McConnell won handily but the knives were out of their sheaths. The Attila the Hun crowd also seethed when McConnell directed tons of campaign money to Sen. Lisa Murkowski, R-AK, in her ultimately successful re-election campaign last year. Murkowski actually lost the Republican primary to Kelly Tshibaka. But as a result of the state’s ranked-choice voting system, Murkowski was on the November ballot and prevailed, thanks in some measure to the McConnell lucre.

McConnell was censored by the Alaska Republican Party for working against the chosen GOP candidate. He also didn’t endear himself to the far-right crowd because of his lukewarm support for Blake Masters, the party’s Senate candidate in Arizona, and Don Bolduc in New Hampshire.

But most of the animosity, of course, comes from a single source.

Sometimes it seems Donald J. Trump would rather insult McConnell and see him lose than regain the White House.

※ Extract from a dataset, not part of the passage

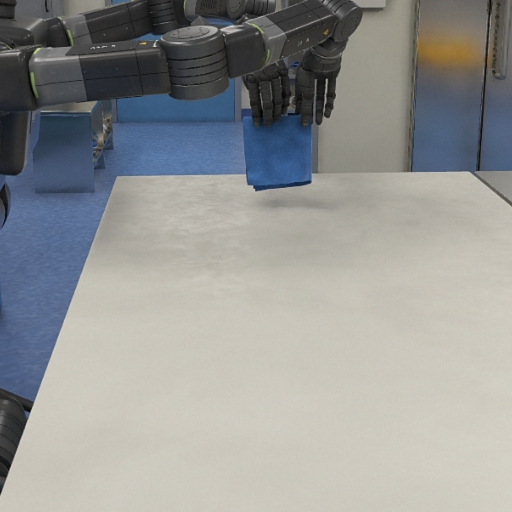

The hatred is white hot, reaching a low point where Trump actually wondered if McConnell has a “death wish,’’ going beyond that to hurl racial insults at McConnell’s wife, Elaine Chao.

Despite claims to the contrary, McConnell and Trump disliked each other
throughout the four years Trump was in the White House but they had to work together to keep the country running and to stack the Supreme Court. But the nicey-nicey ended when McConnell acknowledged that Trump failed to win re-election – the Pumpkin-skinned ogre continues to claim it was stolen from him — and the Jan. 6 riot at the Capitol, where Trump spurred his followers to take action.

From that point on hostilities proceeded at a dizzying pace. Trump condemns McConnell at every opportunity. McConnell responds in a way that just drives a kook like Trump mad – he ignores him.

It seems the Trump MAGA following is nothing short of a cult. When Fearless Leader says jump, the followers ask how high. It’s the sort of adoration Trump pulls from his followers who comprise a substantial portion of the Republican Party. And McConnell, the alleged Democrat, is the primary target of their ire.

McConnell is no prize as Republican leader. In many ways he’s been a failure. But what can we expect to take his place when he exits stage left?